The frequency of transmission from mother to infant is markedly

higher among women who acquire HSV near term (30–50%) than

among those in whom HSV-2 infection is reactivated at delivery (<1%).

Although maternal antibody to HSV-2 is protective, antibody to HSV-1

offers little or no protection against neonatal HSV-2 infection. Primary

genital infection with HSV-1 leads to a particularly high risk of transmission during pregnancy and accounts for an increasing proportion

of neonatal HSV cases. Moreover, during reactivation, HSV-1 appears

more transmissible to the neonate than HSV-2. Only 2% of women

who are seropositive for HSV-2 have HSV-2 isolated from cervical

secretions at delivery, and only 1% of infants exposed in this manner

develop infection, presumably because of the protective effects of

maternally transferred antibodies and perhaps lower viral titers during

reactivation. Despite the low frequency of transmission of HSV in this

setting, 30–50% of infants with neonatal HSV are born to mothers with

established genital herpes.

Isolation of HSV by cervicovaginal swab at the time of delivery is the

greatest risk factor for intrapartum HSV transmission (relative risk = 346);

however, culture-negative, PCR-positive cases of intrapartum transmission are well described. New acquisition of HSV (odds ratio [OR] =

49), isolation of HSV-1 versus HSV-2 (OR = 35), cervical versus vulvar

HSV detection (OR = 15), use of fetal scalp electrodes (OR = 3.5), and

young maternal age confer further risk of transmission, whereas cesarean delivery is protective (OR = 0.14). Physical examination poorly

predicts the absence of shedding, and PCR far exceeds culture in terms

of sensitivity and speed. Therefore, PCR detection at the onset of labor

should be used to aid clinical decision-making for women with HSV-2

antibody. Because cesarean section appears to be an effective means of

reducing maternal–fetal transmission, patients with recurrent genital

herpes should be encouraged to come to the hospital early at the time

of delivery for careful examination of the external genitalia and cervix

as well as collection of a swab sample for viral isolation. Women who

have no evidence of lesions can have a vaginal delivery. The presence

of active lesions on the cervix or external genitalia is an indication for

cesarean delivery.

If first-episode exposure has occurred (e.g., if HSV serologies show

that the mother is seronegative or if the mother is HSV-1-seropositive

and the isolate at delivery is found to be HSV-2), many authorities

would initiate antiviral therapy for the infant with IV acyclovir. At a

minimum, samples for viral cultures and PCR should be obtained from

the throat, nasopharynx, eyes, and rectum of these infants immediately

and at 5- to 10-day intervals. Lethargy, skin lesions, or fever should be

evaluated promptly.
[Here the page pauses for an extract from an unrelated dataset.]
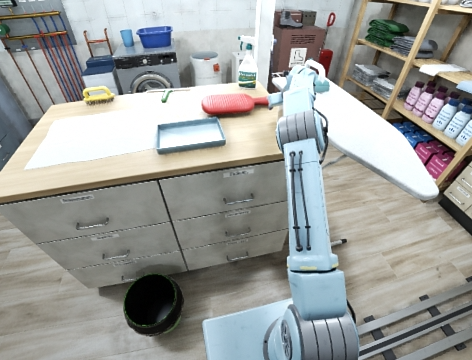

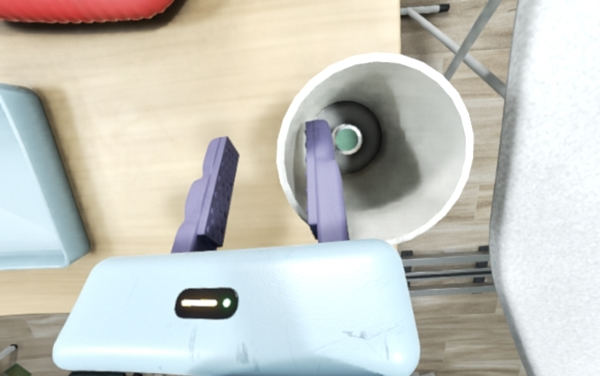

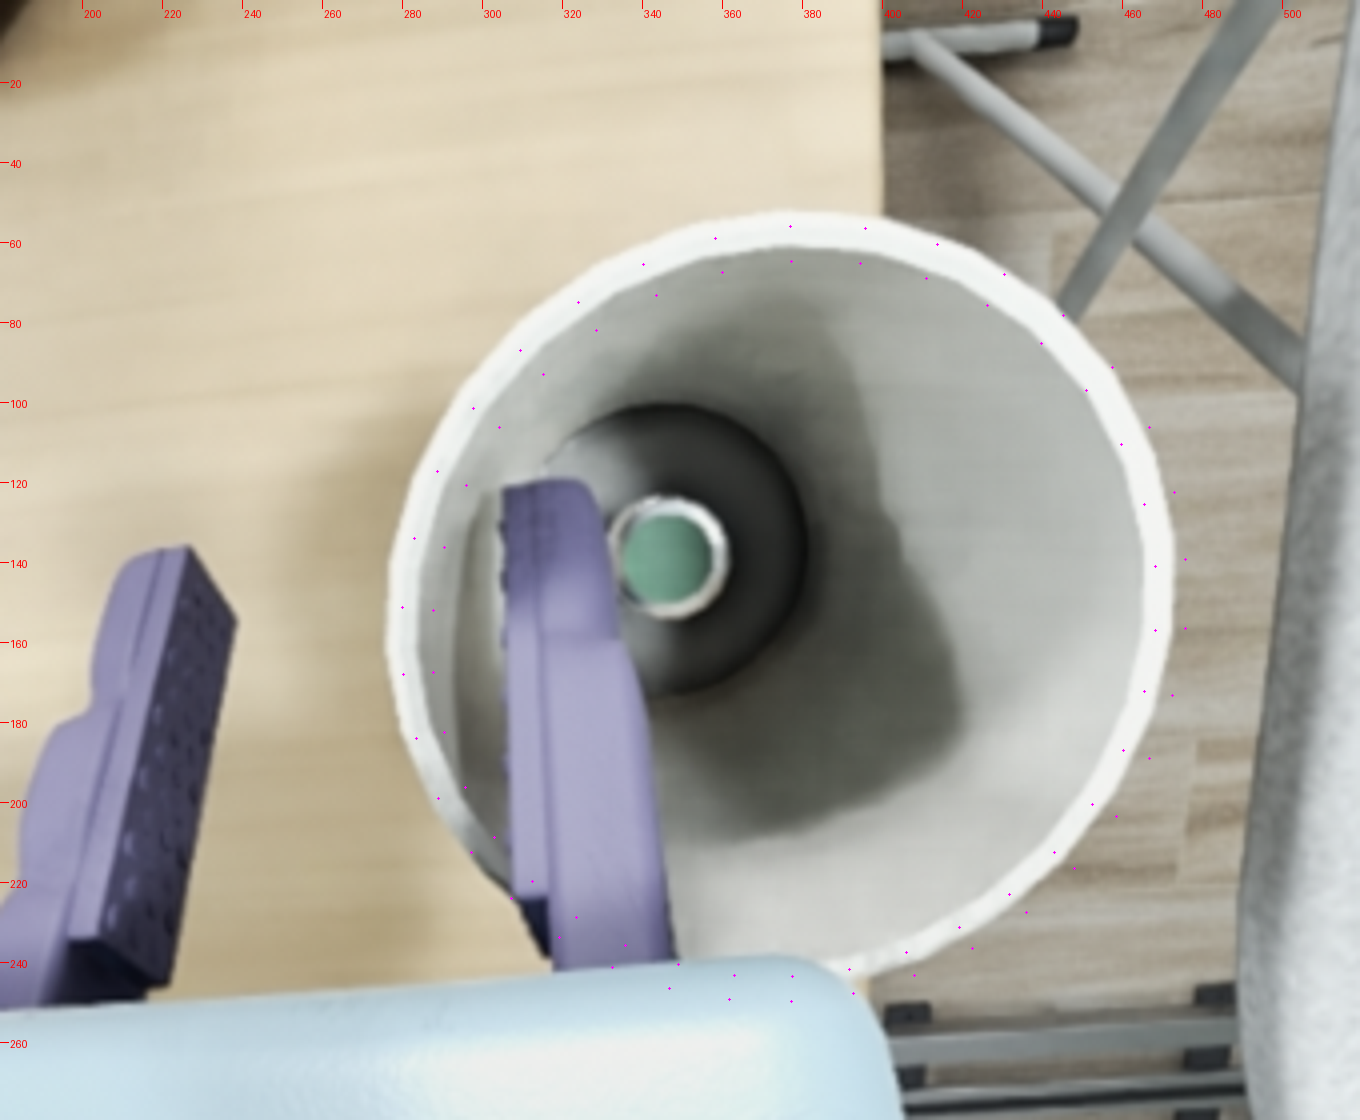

All infants from whom HSV is isolated 24 h after

delivery should be treated with IV acyclovir at recommended doses.

■ DIAGNOSIS

Both clinical and laboratory criteria are useful for diagnosing HSV

infections. A clinical diagnosis can be made accurately when characteristic multiple vesicular lesions on an erythematous base are present.

However, herpetic ulcerations may resemble skin ulcerations of other

etiologies. Mucosal HSV infections may also present as urethritis or

pharyngitis without cutaneous lesions. Thus, laboratory studies to

confirm the diagnosis and to guide therapy are recommended. While

staining of scrapings from the base of the lesions with Wright’s, Giemsa’s

(Tzanck preparation), or Papanicolaou’s stain to detect giant cells or

intranuclear inclusions of Herpesvirus infection is a well-described

procedure, few clinicians are skilled in this technique, the sensitivity of

staining is low (<30% for mucosal swabs), and these cytologic methods

do not differentiate between HSV and VZV infections.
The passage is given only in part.